Его кровь горячая, безумная, богатая воспоминаниями. Этот вкус тяжелый, но вместе с тем напоминающий самую чистую ключевую воду, цветочную сладость кленовых листьев, горечь полыни. Вливает в нее не одну, но десятки жизней за каждый глоток, заставляет каждую частичку разгораться и расцветать. Торн не осознает, как крепко держит Аелисара, как много вытягивает из него. Голова кружится, но кружится эйфорично, прекрасно. Ее наполняет силой, места затягивающихся ран жжет. Она отрывается на мгновение, хватает ртом воздух, кусает снова. Аелисар судорожно выдыхает, его пальцы сжимаются на ее ноге. Торн ощущает себя болезненно-хорошо; он снова здесь, ее болезнь, и этот момент кажется вечным. Пусть они оба знают, чем все закончится.

Она обнимает его крепче, отрывается от шеи. Проходится языком по ранкам от клыков, целует слабые затягивающиеся следы. Не осознает, как проводит дорожку поцелуев к его горлу и открытым ключицам, но четко ощущает, как скользит его рука по внутренней стороне ее бедра.

Нет, нет. Что она делает?..

Торн отстраняется рывком, и ей кажется, она взорвется в пламени прямо здесь и сейчас. Его кровь внутри нее кипит, требует продолжить, и она мотает головой, пытаясь вернуть рассудок.

Аелисар отпускает ее, резковато отстраняется и запускает пальцы в волосы. Он выглядит растерянным, и она виновато сжимается.

– Прости. Я увлеклась и начала… ложные сигналы и…

Он смеется, смотрит на нее с какой-то особенно глубокой горечью.

– Ты не можешь внушить мне мечты и желания, которые и так мои. Я сам забылся.

Она кивает. Не знает, зачем. Для этого не время и не место, она упустила свой шанс, а теперь… теперь внизу лежит ее раненый друг, а она…

– Как Молли? – она надеется, что смена темы поможет ей отвлечься. Это не слишком работает, только усугубляет чувство вины.

Туиренн поднимается. Застегивается поспешно, ошибается на одну петлю и делает все криво, отчего приходится исправлять.

– Он внизу. Проверь. Тебе будет спокойнее, чем просто узнать с чужих слов.

Торн резко соскакивает с кровати. Ее все еще немного шатает, но теперь тело ощущается надежнее и крепче, и она хотя бы может контролировать свои движения. По крайней мере, в том, что не касается Туиренна.

– Ухожу.

– Иди. Я пока… остыну.

Она уверена, что стала еще более красной, а потому спешит сбежать вниз.

Внизу все так же пусто, и Торн не сразу находит Молли в путанице маленьких захламленных комнат. Он лежит на столе, наспех накрытом и оборудованном для его удобства, с закрытыми глазами и тяжелым, сбивчивым дыханием. Его одежда полурасстегнута, кое-где видны не самым аккуратным образом закрепленные бинты. Он смертельно бледен, но жив, и это главное. Торн останавливается рядом, не зная, что теперь делать. Как она может помочь? Она ничего не знает о врачевании. Не представляет, как правильно лечить себя, уж тем более – полукровку, о родительских расах которого у нее только поверхностная информация. До чего же мало у нее знаний… акробатика и сражения, полтора языка, мифы с легендами и крайне специфический опыт скольжения по изнанке миров. Если подумать, она совсем не приспособлена к жизни. Тем более не способна помочь другу, который столько для нее сделал.

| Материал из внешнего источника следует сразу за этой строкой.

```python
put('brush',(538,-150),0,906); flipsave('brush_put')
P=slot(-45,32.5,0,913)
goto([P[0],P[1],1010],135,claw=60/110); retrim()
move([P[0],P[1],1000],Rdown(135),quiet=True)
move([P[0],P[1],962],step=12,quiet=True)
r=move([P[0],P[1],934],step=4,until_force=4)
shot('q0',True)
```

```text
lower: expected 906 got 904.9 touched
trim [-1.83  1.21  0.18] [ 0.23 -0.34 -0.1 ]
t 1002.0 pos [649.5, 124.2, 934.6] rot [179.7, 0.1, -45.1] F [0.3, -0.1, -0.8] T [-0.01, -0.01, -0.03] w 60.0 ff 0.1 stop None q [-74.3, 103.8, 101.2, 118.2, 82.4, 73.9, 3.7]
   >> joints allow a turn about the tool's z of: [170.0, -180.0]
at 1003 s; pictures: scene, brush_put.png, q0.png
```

– Я по твоему лицу вижу, что ты опять себя винишь.

Голос Амиши заставляет ее вздрогнуть. Торн отступает на шаг, прячет руки на груди, хмурится и качает головой. Даит-аин касается ее плеча одной рукой, а другой ставит на стол рядом с Молли мисочку с травяным раствором.

– Подумай, что бы он сказал на то, что ты опять нашла повод для самобичевания.

Торн фыркает, но не находит слов, чтобы возразить. Амиша права. Теперь винить себя бессмысленно, и что важнее, это дурацкое чувство вины за прошедшие дни превратилось в извращенную форму эгоизма. Она должна думать о Молли. Вот что важно.